Both the palisade and perichondrium/cartilage island flap are utilized depending on the pathological condition of the middle ear and status of the ossicular chain. The palisade technique is preferred in cases of cholesteatoma and when ossicular reconstruction is needed in the malleus-present situation. The island flap is preferred in the management of the atelectatic ear, the high-risk perforation, and when ossicular reconstruction is performed in the malleus-absent situation. Suitable cartilage can be harvested from both the cymba area of the concha and the tragus, depending on the surgical approach and technique used. Tragal cartilage is preferred for the island flap while cymba cartilage is more suitable for the palisade technique. Thinning the cartilage is not needed for good functional outcome. While the need for postoperative tube insertion is relatively rare, it can prove to be difficult when the entire TM is reconstructed with cartilage, emphasizing the need to optimize tubal function and continue research to better predict outcome based on preoperative parameters.

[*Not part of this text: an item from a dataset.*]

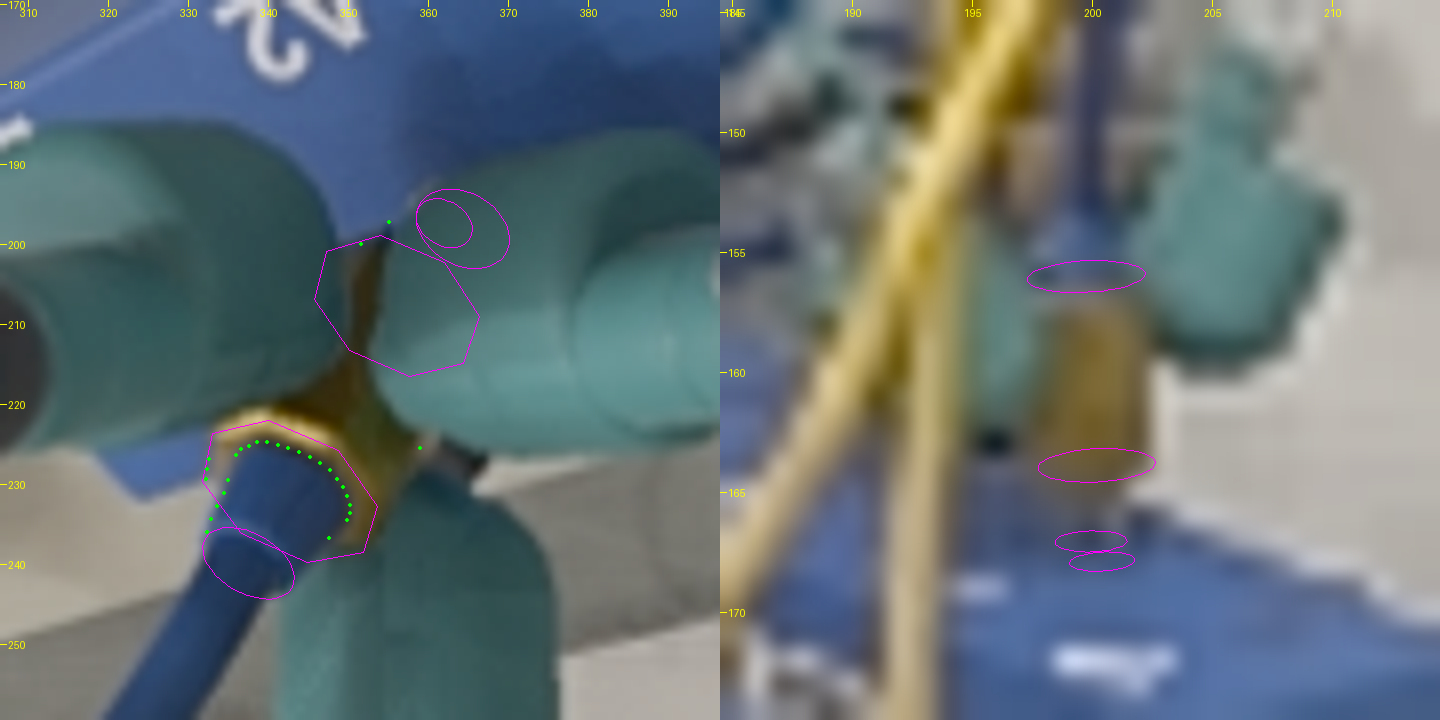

Results in our patient series indicate that these cartilage tympanoplasty techniques achieve good anatomical and audiologic results when pathology and status of the ossicular chain dictate the specific technique utilized. A statistically significant improvement in hearing was realized in each pathological group. We believe the indications for cartilage tympanoplasty have been validated by these results. In the atelectatic ear, cartilage allowed us to reconstruct the TM with good anatomic results compared to traditional reconstructions, which have shown high rates of retraction and failure. In cases of cholesteatoma, cartilage tympanoplasty using the palisade technique resulted in precise reconstruction of the TM and helped reduce rates of recurrence. Finally, in the high-risk perforation, reconstruction with cartilage yielded anatomical and functional results that compare favorably to primary tympanoplasty using traditional techniques.
It should be noted, however, that the results of this study represent relatively short-term follow-up, and only the test of time will substantiate these preliminary findings.